I was in seventh grade, and I went from 90 pounds to 160 in like four months. All the popular kids I hung out with turned on me, started bullying me and jumping me on a weekly basis. One night, they left a voicemail threatening they would kill me if I came to school the next day. This is, of course, after they spray painted the school with "Alex is a tuna fish" and swastikas all over the building.

I deleted it before my mom could hear the voicemail. She was already causing problems at school for me because of the issue, and I didn't want to make it worse. So instead I told her the next morning that I didn't want to go to school… because I wanted to kill myself instead. And she didn't believe me, so I got a knife and threaten to hurt myself with it. Of course then she tried to intervene, and I tried to force it on her just to prove that I was serious. Once she believed me, I went peacefully to the psych ward where I convinced them to let me stay on a thirty-day hold.

That wasn't the last time I faked it, either.
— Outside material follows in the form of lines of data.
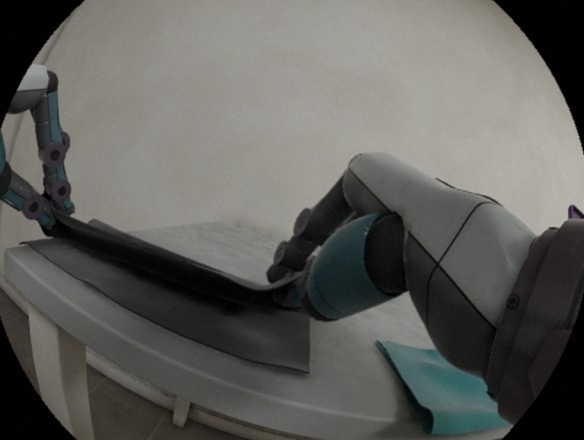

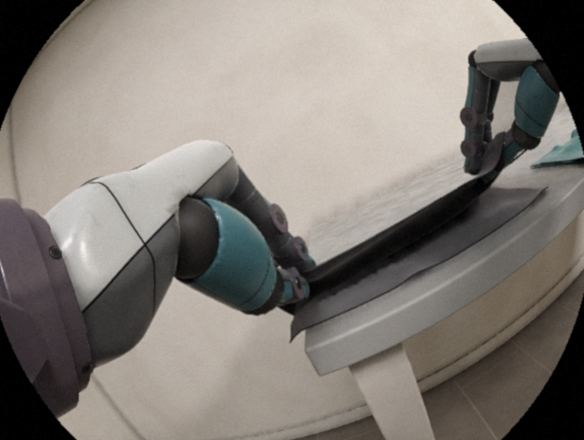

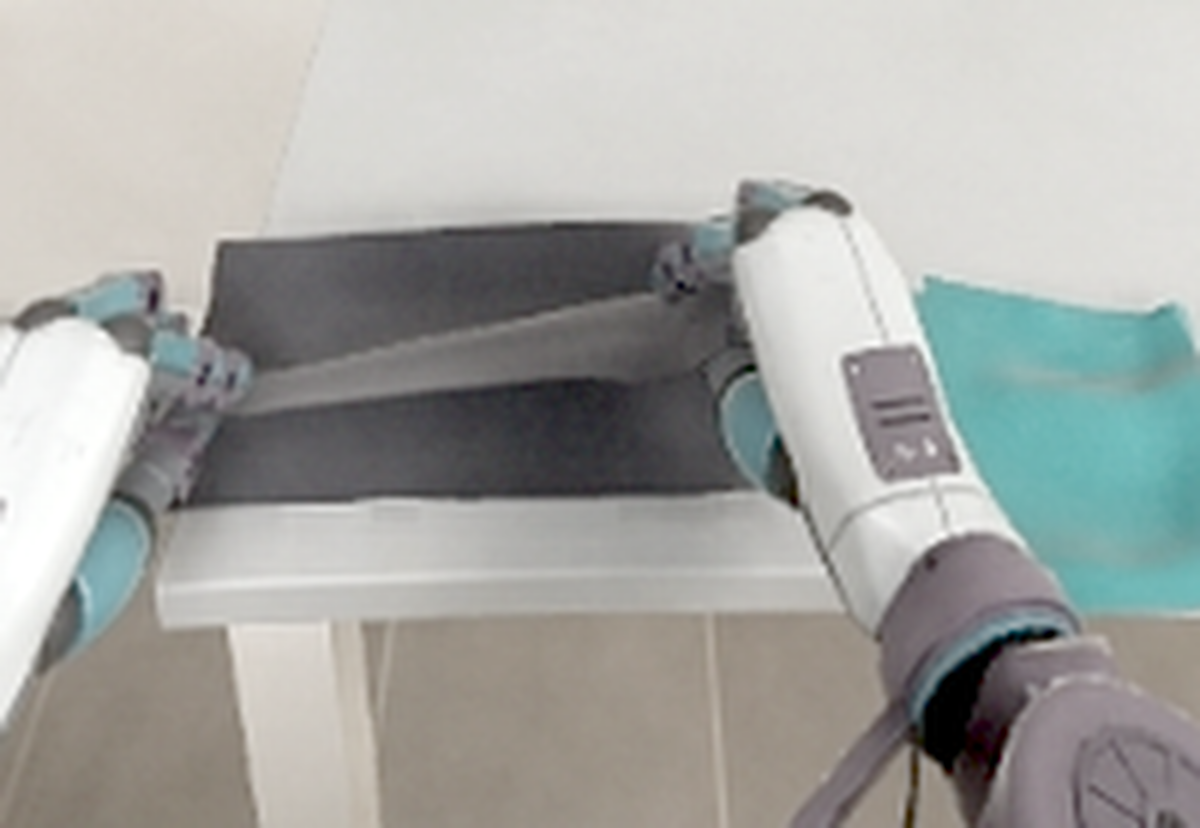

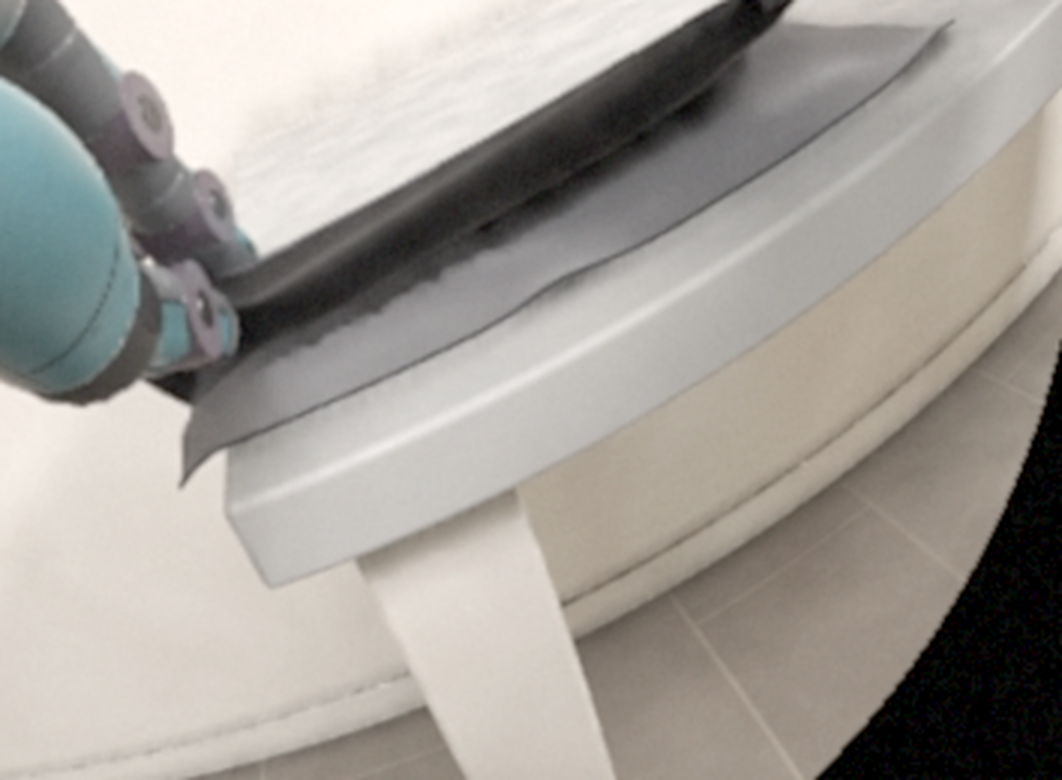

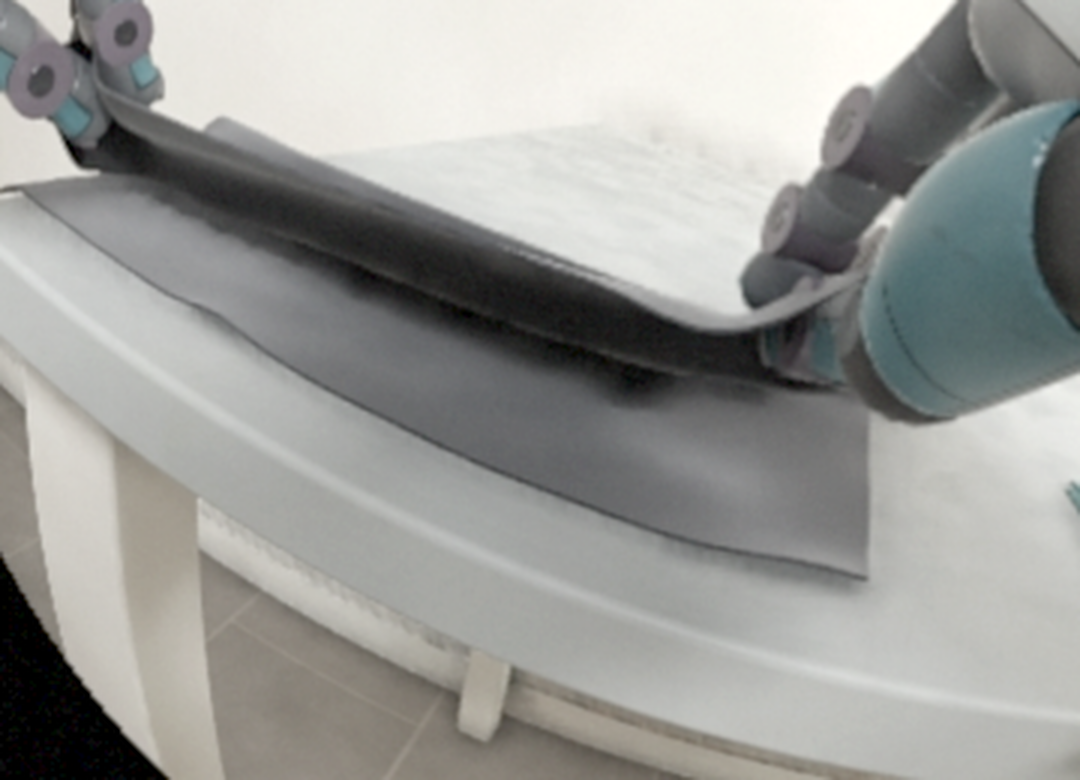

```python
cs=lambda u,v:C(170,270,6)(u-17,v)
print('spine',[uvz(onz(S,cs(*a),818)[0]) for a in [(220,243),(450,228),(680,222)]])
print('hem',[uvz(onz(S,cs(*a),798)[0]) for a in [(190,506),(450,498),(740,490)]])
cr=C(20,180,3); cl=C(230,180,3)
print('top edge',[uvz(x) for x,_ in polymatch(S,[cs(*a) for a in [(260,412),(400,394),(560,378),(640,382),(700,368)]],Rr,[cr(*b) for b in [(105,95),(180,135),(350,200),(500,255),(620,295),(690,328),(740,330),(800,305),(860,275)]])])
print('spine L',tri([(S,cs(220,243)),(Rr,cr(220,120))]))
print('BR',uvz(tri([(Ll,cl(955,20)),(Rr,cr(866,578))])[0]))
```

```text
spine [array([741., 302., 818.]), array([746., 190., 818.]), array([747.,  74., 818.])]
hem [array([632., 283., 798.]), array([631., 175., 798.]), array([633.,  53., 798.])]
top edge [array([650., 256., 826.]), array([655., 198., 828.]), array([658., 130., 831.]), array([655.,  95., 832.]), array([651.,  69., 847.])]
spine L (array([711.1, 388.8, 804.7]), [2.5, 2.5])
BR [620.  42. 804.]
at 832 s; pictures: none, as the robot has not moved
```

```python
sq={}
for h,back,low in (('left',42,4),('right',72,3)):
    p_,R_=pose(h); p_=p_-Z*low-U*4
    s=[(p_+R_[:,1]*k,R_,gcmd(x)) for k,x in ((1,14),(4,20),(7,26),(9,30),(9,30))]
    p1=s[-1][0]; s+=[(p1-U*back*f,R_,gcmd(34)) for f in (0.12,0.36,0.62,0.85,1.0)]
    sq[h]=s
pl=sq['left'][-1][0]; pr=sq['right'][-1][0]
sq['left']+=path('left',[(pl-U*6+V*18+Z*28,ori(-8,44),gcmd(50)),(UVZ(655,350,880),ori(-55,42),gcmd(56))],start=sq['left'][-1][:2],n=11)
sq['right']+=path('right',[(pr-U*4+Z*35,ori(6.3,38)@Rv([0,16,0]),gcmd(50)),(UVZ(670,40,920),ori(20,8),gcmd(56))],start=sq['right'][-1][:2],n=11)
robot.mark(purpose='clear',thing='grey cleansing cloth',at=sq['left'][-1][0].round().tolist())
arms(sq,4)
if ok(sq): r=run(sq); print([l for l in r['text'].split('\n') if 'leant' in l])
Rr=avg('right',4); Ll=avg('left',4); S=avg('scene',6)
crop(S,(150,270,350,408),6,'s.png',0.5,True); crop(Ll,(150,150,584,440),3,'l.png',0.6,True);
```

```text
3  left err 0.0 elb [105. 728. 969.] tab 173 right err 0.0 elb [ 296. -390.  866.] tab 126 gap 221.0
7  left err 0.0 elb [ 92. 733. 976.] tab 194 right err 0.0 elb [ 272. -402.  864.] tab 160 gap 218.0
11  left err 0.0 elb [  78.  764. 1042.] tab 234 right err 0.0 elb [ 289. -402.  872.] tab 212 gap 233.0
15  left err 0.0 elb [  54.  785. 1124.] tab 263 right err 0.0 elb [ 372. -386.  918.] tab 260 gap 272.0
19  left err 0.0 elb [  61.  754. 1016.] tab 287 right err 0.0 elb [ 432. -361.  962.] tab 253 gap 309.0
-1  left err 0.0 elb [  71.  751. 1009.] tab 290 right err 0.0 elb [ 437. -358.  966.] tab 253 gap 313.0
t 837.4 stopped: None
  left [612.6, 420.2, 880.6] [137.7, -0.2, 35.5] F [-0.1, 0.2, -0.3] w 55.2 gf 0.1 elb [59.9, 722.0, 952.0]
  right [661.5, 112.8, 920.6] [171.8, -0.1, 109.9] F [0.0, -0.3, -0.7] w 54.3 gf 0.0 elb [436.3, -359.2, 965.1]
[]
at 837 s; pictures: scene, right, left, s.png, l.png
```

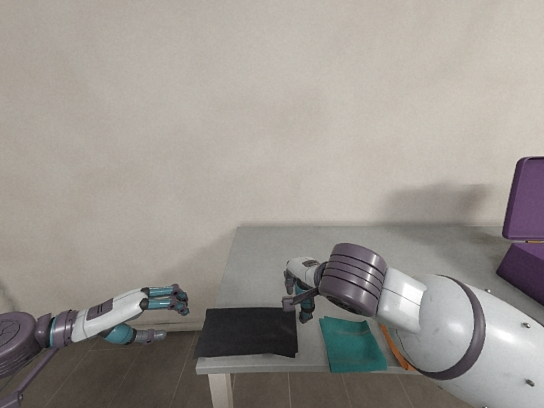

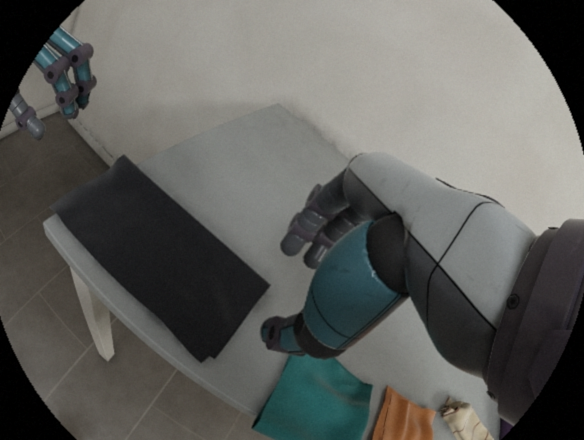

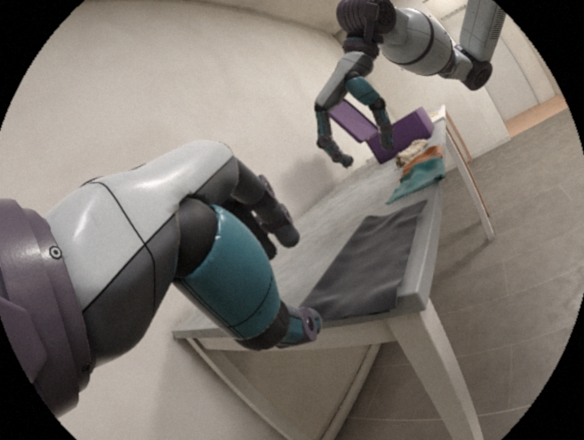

By the time I was age fourteen, I had over thirteen visits to the psych ward. It was only recently that I found out that my mom had actually sold the condo to cover all my medical bills because of that. She paid over $250,000 and has been renting ever since because she never really recovered from that financial hit. Alex, 27

CONVINCING MY MOM I WAS A HOME INTRUDER

My high school football practice had been canceled due to rain. Once classes ended I jumped on the bus, which I almost never did during the season, and came home to an empty house in a thunderstorm. I dropped my backpack in my room and went straight into the bathroom.

Then I heard the garage door opening. This would be my mother coming home from work, and I quickly realized there was no obvious evidence that I nor anyone else was in the house. So I did what any hormonal teenager would in the same situation: turned off the light, waited silently until I heard her just outside the bathroom door, then screamed like a rabid howler monkey on amphetamines.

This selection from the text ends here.